I'm not asking for this game to fit in the casual section of the steam library.

I don't know if it needs too terribly substantial changes at a basic design level but an MP-centric game needs a sizable population to work, and part of that is making sure people actually want to take the time to learn the game. I know a lot of people who bounced off of this game. I like the design for the most part, but there's obviously something off-putting about it. You can learn to play and learn to get good, but there has to be something there to make that process seem appealing, and a cliff isn't it for most people.

I think a lot of the problem is that the game's bad at teaching you how to play it- a lot of wargame skills carry over, but it's different enough from wargame that the wargame crowd didn't jump over, so you have to teach brand new people how to play it. I don't think the SP campaign does a great job, though the tutorial is very good at teaching the very basics. The problem is, the game doesn't give you the kind of experiences where you put the basics together at a level where you can see how everything interacts- you go straight from small-scale tutorial to 'battle with 4 places where things are happening at the same time', and that's in SP. If you jump into MP, you'll either get on the wrong side of a stomp, play a much better ranked opponent, or see the game's balance in 10v10.

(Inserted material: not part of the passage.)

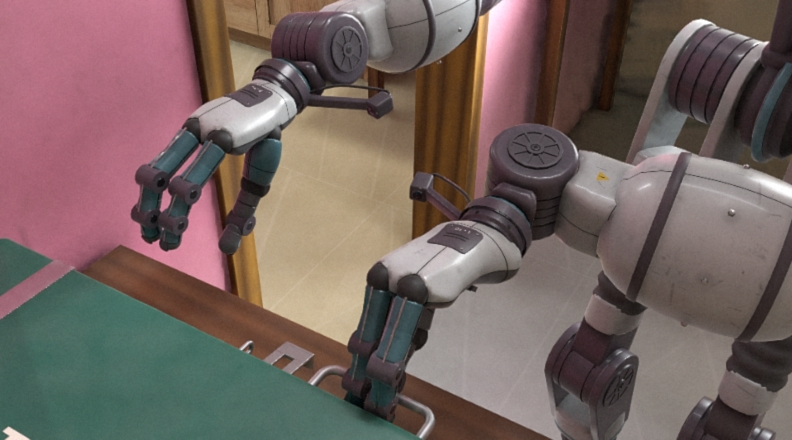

Also, SD should really find a better way to present the roles of units and the effect of vet, rather than leaving players to have to read a forum or look at game files to figure out that the Stuart is an extremely powerful point blank opponent because of stabilizers or that vet has a massive effect on almost every kind of unit.
 
Vulcan is super helpful and I generally recommend his channel to anyone I try to get into the game, you can pick up a lot of tactics and tips from his videos that can really help out in just generally playing the game better and getting over the learning curve. Even I've picked things up watching him.
 
Vulcan is super helpful and I generally recommend his channel to anyone I try to get into the game, you can pick up a lot of tactics and tips from his videos that can really help out in just generally playing the game better and getting over the learning curve. Even I've picked things up watching him.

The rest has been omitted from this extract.